Port Klang Rep: Official Covid-19 Death Toll Doesn’t Add Up

Azmizam Zaman Huri says official records show only 266 Covid-19 deaths in Klang district from July 16-August 10 this year, but combined data from JAIS and NGOs indicate at least 448 burials alone of Muslims who died from coronavirus.

KUALA LUMPUR, August 26 — Port Klang state assemblyman Azmizam Zaman Huri today questioned the accuracy of the official Covid-19 death tally, as the number of grave burials was almost twice the reported coronavirus fatalities.

According to Azmizam, official records showed only 266 Covid-19 deaths in the Klang district between July 16 and August 10 this year. However, data on coronavirus-related burials from the Selangor Islamic Religious Department (JAIS) and civil societies combined indicate there were at least 448 burials involving Muslim victims alone.

“I have to ask this because I see ambulances carrying dead bodies from homes in Port Klang everyday. Some have been dead for a week. How are you classifying these deaths because the discrepancy (between death count and burials) is too wide. Surely, there are non-Muslim victims as well, and non-nationals that should be taken into account. Are they not recorded?
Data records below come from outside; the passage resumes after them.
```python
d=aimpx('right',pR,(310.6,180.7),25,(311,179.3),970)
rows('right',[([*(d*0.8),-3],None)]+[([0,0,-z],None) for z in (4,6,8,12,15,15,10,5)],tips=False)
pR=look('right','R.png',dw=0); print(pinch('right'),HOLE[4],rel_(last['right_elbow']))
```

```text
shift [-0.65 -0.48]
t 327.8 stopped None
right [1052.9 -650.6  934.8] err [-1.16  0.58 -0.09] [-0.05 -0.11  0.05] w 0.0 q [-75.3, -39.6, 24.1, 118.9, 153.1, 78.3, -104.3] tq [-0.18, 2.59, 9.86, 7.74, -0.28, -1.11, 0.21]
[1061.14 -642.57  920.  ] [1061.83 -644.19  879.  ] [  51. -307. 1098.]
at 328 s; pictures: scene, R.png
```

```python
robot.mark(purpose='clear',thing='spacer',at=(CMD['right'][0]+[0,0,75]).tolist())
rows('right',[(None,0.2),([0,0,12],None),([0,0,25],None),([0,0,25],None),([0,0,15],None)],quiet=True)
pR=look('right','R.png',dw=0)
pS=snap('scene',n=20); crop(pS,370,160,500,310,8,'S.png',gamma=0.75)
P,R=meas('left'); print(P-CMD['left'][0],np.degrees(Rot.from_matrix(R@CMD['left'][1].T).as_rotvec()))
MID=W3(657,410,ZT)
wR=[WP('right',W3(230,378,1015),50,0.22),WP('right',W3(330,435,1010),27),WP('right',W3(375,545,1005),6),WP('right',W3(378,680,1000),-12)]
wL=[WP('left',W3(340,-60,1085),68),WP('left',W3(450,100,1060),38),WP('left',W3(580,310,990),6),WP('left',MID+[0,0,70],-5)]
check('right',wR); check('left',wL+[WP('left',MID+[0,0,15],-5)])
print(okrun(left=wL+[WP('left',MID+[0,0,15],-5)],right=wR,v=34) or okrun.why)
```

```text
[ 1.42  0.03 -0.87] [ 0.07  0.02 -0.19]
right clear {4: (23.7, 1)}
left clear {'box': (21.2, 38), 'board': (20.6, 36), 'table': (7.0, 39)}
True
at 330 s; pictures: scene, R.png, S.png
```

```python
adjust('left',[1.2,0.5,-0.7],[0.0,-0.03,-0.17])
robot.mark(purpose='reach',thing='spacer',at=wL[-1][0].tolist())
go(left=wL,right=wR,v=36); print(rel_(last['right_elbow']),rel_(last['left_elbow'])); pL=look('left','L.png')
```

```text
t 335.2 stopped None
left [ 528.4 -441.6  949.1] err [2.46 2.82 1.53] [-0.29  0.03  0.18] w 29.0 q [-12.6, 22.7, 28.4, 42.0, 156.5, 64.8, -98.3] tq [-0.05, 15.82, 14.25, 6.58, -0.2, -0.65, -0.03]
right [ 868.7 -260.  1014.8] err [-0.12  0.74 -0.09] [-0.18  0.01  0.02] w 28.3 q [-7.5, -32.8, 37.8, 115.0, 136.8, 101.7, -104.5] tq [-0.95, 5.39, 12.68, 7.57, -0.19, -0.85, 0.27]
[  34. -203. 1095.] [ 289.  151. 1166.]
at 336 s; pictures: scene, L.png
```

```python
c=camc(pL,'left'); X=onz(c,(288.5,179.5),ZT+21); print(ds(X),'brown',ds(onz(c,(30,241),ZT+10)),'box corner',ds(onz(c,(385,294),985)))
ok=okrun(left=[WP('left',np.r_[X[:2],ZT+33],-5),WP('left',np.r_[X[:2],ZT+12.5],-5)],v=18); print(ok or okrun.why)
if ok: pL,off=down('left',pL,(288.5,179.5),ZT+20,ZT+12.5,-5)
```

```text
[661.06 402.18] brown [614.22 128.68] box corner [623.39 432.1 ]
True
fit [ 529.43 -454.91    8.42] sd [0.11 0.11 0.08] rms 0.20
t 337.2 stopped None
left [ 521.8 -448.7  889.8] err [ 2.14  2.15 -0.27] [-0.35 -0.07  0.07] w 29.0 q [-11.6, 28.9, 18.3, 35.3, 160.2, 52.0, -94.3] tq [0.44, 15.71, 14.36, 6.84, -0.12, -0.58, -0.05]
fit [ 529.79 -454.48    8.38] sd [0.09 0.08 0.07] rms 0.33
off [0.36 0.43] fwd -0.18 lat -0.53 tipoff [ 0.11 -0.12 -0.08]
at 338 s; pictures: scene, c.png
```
“If that’s the case, how can there only be 183 Covid-19 deaths in July alone in Klang? This raises a lot of questions on the data. Is it reliable? Or is there an explanation to the data that is not being clearly indicated in the report?” the PKR lawmaker said in his speech at the Selangor state legislative assembly sitting today.

“If we take the 448 burial figure, the gap (with official records) is too wide. I hope the state health department can review this data and clearly identify the type of deaths that are recognised by the state as Covid-19 deaths,” Azmizam said.

It needs to be noted that there are three time periods involved that could explain the discrepancy between the official Covid-19 death count and burial statistics — a person may be brought to the grave a few days after death, while Ministry of Health (MOH) reporting of the death can occur a week after death. MOH does not state the average time lag taken between death and its official reporting.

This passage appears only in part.